A search of major worldwide clinical trials registry databases, including all registries contributing data to the World Health Organization Clinical Trials Registry Platform, and included all trials submitted to the registry as of November 2012. The search was designed to return all studies including the key words “sleep apnea” plus any of the following terms: cardiovascular, cerebrovascular, stroke, or vascular.

Results

Most of the available data on the long-term cardiovascular outcomes of OSA treatment comes from observational trial.
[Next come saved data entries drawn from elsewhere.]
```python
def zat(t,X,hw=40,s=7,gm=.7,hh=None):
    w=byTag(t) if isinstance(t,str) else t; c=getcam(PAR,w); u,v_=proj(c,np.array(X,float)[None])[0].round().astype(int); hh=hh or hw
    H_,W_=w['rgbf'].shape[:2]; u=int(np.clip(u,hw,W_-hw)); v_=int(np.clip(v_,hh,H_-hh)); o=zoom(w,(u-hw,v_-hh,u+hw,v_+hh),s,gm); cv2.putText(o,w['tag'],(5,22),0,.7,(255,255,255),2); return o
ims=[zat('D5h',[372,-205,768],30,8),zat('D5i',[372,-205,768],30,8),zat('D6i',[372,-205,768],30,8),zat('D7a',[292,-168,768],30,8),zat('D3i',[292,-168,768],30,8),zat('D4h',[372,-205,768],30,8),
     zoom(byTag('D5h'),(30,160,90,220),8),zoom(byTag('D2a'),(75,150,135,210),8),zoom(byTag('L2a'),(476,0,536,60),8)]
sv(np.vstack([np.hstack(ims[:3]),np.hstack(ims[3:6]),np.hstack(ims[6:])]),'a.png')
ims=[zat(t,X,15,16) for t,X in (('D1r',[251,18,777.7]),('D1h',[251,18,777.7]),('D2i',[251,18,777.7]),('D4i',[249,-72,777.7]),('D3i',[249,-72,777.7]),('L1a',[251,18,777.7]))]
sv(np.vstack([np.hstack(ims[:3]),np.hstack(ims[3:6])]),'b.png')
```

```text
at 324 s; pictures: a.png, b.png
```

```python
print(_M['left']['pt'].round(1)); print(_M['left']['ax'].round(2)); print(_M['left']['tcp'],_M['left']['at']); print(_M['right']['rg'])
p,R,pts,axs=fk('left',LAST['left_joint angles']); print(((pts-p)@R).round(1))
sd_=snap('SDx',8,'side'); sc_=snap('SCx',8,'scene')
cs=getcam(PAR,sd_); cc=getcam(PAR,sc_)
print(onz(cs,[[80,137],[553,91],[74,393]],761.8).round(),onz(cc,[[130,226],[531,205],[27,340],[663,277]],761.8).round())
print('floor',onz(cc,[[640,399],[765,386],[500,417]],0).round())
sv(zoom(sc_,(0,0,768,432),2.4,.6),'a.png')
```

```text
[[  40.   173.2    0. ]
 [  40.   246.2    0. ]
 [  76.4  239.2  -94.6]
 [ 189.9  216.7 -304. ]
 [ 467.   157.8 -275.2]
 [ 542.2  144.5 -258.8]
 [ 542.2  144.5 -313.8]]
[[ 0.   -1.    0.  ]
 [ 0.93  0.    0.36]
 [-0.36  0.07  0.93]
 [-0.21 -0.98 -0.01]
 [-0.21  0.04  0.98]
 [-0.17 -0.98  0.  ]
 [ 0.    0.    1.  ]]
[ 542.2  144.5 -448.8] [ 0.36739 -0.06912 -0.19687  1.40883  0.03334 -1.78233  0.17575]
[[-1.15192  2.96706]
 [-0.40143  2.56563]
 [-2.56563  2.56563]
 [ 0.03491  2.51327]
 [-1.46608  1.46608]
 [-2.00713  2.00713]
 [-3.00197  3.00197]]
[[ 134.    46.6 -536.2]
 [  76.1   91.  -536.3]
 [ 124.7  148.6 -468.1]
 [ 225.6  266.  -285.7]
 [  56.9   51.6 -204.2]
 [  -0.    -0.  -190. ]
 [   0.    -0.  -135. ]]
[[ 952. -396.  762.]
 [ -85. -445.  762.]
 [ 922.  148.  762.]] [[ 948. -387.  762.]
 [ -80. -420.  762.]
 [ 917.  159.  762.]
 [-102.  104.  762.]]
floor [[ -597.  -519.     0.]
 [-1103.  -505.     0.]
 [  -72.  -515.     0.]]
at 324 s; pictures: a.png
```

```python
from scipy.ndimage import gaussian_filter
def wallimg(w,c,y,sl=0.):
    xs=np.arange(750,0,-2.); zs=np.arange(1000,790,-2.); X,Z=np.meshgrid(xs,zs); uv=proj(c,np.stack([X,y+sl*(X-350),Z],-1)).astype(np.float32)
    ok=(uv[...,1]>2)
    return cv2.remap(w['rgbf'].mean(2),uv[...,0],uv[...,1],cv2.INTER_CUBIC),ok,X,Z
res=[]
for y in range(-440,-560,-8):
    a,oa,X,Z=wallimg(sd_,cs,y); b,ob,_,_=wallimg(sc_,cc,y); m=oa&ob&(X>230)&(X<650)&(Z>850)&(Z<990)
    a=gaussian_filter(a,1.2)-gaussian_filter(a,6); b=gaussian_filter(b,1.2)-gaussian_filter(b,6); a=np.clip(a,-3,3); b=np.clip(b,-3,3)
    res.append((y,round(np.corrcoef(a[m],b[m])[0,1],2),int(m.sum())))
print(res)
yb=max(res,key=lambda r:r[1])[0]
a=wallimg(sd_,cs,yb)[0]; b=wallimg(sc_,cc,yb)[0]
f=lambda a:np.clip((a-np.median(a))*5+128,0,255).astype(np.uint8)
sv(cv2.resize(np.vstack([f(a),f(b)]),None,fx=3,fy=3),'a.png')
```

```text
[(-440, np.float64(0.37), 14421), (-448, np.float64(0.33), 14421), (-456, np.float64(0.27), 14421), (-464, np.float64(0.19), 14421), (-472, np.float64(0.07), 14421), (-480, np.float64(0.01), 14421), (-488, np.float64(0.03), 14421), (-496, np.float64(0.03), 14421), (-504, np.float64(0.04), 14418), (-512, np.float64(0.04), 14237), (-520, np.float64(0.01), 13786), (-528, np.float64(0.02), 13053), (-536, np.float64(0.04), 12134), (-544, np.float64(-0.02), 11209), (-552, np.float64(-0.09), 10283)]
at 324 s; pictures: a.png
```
There are multiple challenges in conducting Randomized Controlled Trials (RCTs) on the effect of sleep apnea management in reducing cardiovascular morbidity and mortality. Current RCTs enrolled small numbers of patients with a short follow-up period and inconsistent outcomes. The International Collaboration of Sleep Apnea Cardiovascular Trialists (INCOSACT) was established to help in promoting new research projects and overcoming all potential challenges that may limit conducting these trials.

Conclusion

Despite all potential challenges that come with conducting RCTs on the impact of Sleep apnea management on cardiovascular outcomes, ongoing efforts including the International Collaboration of Sleep Apnea Cardiovascular Trialists (INCOSACT) will help in getting more data that can help in guiding our therapy.

Commentary/Perspective

There is increased evidence of association between OSA and cardiovascular diseases, including coronary artery disease, hypertension, left ventricular dysfunction, and arrhythmias.1,2 Several observational studies showed that untreated obstructive sleep Apnea (OSA) patients had a higher risk of cardiovascular disease than those treated with CPAP.3,4 Furthermore, some of these trials demonstrated that CPAP treatment was associated with lower incidence of death from cardiovascular disease.5 However, retrospective observational design is subject to selection bias and unmeasured confounding that may very well affect outcomes.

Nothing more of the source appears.